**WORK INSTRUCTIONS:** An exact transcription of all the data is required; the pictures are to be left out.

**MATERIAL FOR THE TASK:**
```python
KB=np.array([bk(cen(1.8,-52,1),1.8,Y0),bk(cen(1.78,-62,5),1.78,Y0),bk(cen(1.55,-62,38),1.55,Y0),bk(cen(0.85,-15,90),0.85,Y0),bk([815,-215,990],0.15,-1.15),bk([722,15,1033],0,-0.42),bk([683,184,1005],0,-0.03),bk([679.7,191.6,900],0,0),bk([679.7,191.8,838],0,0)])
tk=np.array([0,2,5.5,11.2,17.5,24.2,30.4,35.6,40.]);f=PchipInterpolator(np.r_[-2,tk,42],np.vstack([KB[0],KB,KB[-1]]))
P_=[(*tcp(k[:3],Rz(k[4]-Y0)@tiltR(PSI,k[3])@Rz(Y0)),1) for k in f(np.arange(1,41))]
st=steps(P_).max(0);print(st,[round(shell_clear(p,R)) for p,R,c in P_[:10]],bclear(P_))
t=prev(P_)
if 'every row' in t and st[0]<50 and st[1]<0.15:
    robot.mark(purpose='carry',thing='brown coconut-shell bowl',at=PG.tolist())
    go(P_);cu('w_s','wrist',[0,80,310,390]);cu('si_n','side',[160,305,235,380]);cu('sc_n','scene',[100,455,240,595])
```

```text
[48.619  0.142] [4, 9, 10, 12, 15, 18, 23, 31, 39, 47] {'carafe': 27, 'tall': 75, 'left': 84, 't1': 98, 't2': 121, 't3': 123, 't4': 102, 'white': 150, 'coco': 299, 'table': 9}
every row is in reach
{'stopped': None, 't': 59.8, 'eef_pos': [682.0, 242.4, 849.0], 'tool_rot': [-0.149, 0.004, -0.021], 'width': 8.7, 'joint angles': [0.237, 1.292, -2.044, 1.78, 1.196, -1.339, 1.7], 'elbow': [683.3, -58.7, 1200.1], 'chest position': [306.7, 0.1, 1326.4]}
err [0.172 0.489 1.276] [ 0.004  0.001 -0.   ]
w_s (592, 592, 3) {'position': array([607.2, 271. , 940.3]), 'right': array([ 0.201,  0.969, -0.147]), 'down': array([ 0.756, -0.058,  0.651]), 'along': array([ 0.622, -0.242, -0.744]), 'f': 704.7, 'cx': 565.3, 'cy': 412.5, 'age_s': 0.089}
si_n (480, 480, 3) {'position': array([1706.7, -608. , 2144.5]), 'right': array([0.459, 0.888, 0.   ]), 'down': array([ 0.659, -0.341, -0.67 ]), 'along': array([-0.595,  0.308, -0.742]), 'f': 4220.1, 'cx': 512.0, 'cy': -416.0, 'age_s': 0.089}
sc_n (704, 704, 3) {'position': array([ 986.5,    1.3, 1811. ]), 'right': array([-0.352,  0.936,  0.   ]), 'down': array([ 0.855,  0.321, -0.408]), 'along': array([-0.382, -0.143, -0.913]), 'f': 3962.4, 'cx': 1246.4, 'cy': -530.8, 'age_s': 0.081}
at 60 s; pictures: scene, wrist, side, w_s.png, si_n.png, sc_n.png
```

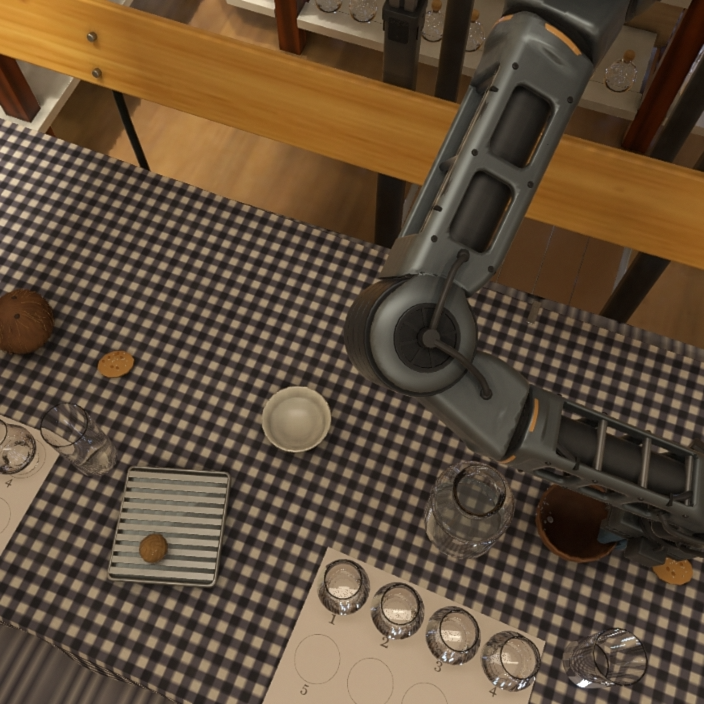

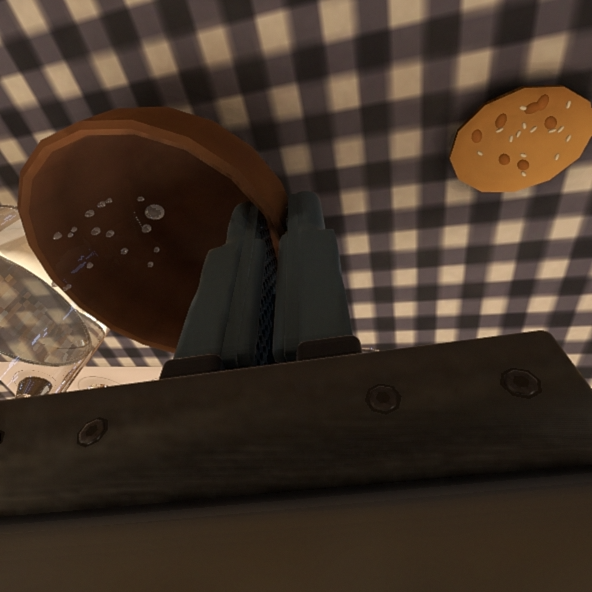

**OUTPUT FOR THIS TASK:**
```python
KB=np.array([bk(cen(1.8,-52,1),1.8,Y0),bk(cen(1.78,-62,5),1.78,Y0),bk(cen(1.55,-62,38),1.55,Y0),bk(cen(0.85,-15,90),0.85,Y0),bk([815,-215,990],0.15,-1.15),bk([722,15,1033],0,-0.42),bk([683,184,1005],0,-0.03),bk([679.7,191.6,900],0,0),bk([679.7,191.8,838],0,0)])
tk=np.array([0,2,5.5,11.2,17.5,24.2,30.4,35.6,40.]);f=PchipInterpolator(np.r_[-2,tk,42],np.vstack([KB[0],KB,KB[-1]]))
P_=[(*tcp(k[:3],Rz(k[4]-Y0)@tiltR(PSI,k[3])@Rz(Y0)),1) for k in f(np.arange(1,41))]
st=steps(P_).max(0);print(st,[round(shell_clear(p,R)) for p,R,c in P_[:10]],bclear(P_))
t=prev(P_)
if 'every row' in t and st[0]<50 and st[1]<0.15:
    robot.mark(purpose='carry',thing='brown coconut-shell bowl',at=PG.tolist())
    go(P_);cu('w_s','wrist',[0,80,310,390]);cu('si_n','side',[160,305,235,380]);cu('sc_n','scene',[100,455,240,595])
```

```text
[48.619  0.142] [4, 9, 10, 12, 15, 18, 23, 31, 39, 47] {'carafe': 27, 'tall': 75, 'left': 84, 't1': 98, 't2': 121, 't3': 123, 't4': 102, 'white': 150, 'coco': 299, 'table': 9}
every row is in reach
{'stopped': None, 't': 59.8, 'eef_pos': [682.0, 242.4, 849.0], 'tool_rot': [-0.149, 0.004, -0.021], 'width': 8.7, 'joint angles': [0.237, 1.292, -2.044, 1.78, 1.196, -1.339, 1.7], 'elbow': [683.3, -58.7, 1200.1], 'chest position': [306.7, 0.1, 1326.4]}
err [0.172 0.489 1.276] [ 0.004  0.001 -0.   ]
w_s (592, 592, 3) {'position': array([607.2, 271. , 940.3]), 'right': array([ 0.201,  0.969, -0.147]), 'down': array([ 0.756, -0.058,  0.651]), 'along': array([ 0.622, -0.242, -0.744]), 'f': 704.7, 'cx': 565.3, 'cy': 412.5, 'age_s': 0.089}
si_n (480, 480, 3) {'position': array([1706.7, -608. , 2144.5]), 'right': array([0.459, 0.888, 0.   ]), 'down': array([ 0.659, -0.341, -0.67 ]), 'along': array([-0.595,  0.308, -0.742]), 'f': 4220.1, 'cx': 512.0, 'cy': -416.0, 'age_s': 0.089}
sc_n (704, 704, 3) {'position': array([ 986.5,    1.3, 1811. ]), 'right': array([-0.352,  0.936,  0.   ]), 'down': array([ 0.855,  0.321, -0.408]), 'along': array([-0.382, -0.143, -0.913]), 'f': 3962.4, 'cx': 1246.4, 'cy': -530.8, 'age_s': 0.081}
at 60 s; pictures: scene, wrist, side, w_s.png, si_n.png, sc_n.png
```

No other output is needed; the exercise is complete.